Will those entrees will certainly solve the obesity issue--most kids will not eat that stuff. They are not exposed to a variety of foods in the preschool years due to economic issues and turn their noses up at anything unfamiliar--kids at my school will not eat turkey at thanksgiving because it is not familiar

Actually, they didn't get $4/student; they got $130 for 50 students, which is $2.60 (because the $2.68 has to pay for labor and overhead -- so they were still getting a deal, just not as much of a deal as this article suggests).
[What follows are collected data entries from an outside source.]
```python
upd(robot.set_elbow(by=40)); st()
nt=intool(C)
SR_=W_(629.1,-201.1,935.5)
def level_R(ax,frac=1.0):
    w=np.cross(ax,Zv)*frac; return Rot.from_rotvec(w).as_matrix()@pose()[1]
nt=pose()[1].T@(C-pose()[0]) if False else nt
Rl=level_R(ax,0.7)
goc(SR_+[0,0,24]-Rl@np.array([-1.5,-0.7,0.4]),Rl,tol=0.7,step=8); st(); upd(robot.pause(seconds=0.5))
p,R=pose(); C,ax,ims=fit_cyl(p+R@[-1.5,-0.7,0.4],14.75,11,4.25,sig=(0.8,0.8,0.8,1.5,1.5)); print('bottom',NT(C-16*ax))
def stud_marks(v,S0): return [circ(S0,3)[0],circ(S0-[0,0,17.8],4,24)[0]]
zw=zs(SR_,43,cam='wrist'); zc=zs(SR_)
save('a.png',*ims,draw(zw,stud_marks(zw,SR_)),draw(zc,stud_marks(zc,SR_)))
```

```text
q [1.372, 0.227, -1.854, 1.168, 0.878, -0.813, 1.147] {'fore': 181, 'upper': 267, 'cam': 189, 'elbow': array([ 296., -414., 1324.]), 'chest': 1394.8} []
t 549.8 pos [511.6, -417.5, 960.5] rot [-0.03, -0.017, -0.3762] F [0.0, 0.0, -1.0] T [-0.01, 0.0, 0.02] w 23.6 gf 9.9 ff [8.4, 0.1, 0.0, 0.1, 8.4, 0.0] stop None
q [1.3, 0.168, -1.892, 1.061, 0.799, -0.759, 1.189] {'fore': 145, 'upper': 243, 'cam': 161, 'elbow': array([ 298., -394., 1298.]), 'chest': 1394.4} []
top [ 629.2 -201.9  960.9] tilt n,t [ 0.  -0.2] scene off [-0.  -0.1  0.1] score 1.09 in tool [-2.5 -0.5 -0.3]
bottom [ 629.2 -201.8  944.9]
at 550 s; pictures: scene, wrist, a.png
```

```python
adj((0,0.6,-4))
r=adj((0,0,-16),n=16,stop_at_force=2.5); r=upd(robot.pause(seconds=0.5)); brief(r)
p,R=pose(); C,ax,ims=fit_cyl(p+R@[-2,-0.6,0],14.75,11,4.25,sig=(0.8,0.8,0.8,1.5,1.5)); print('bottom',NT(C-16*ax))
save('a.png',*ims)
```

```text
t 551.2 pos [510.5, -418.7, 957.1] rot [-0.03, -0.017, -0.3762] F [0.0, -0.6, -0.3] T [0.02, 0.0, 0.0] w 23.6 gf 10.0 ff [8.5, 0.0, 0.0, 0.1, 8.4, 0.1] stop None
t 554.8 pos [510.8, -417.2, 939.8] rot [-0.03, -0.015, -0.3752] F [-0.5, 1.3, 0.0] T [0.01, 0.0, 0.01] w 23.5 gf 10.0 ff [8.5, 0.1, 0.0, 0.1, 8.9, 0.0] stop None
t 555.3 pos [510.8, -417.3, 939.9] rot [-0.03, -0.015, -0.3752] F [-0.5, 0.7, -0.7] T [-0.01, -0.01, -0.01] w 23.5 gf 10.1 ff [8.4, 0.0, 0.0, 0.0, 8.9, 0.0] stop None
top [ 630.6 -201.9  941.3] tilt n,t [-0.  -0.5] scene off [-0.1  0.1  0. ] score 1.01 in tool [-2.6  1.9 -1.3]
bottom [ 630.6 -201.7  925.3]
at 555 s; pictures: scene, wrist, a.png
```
They should have stopped fussing and attempting to cook fancy garbage. It's definitely time to get back to the brown bag basics: peanuts-only peanut butter and low-sugar fruit spread or a couple of slices of real cheese--not processed--with lettuce and tomato on whole wheat, a good handful of raw vegetables (carrots, celery, red cabbage, broccoli), an apple or orange. This is what almost everyone at my public school ate most days back in the '70s. It was boring, it was normal, it was much more nutritious even on Wonder Bread than what you find in the cafeterias today with all the pizza and french fry concessions. It wouldn't cost you any $2.68 per child, and it takes a whole 5 minutes to assemble, if that.

I agree with the previous comment about the chocolate milk--lunch should include a 1-cup carton of low-fat milk, plain and unsweetened. You can't even find those cartons for milk anymore at the grocery store. The dairies stopped making them when the public school cafeterias stopped buying them. But I'd settle for paper cups and some gallon jugs of cold milk at the end of the cafeteria line.

Anybody else find it intersting that the contestants had to provide a healthy meal to the children, but the school served the kids chocolate milk?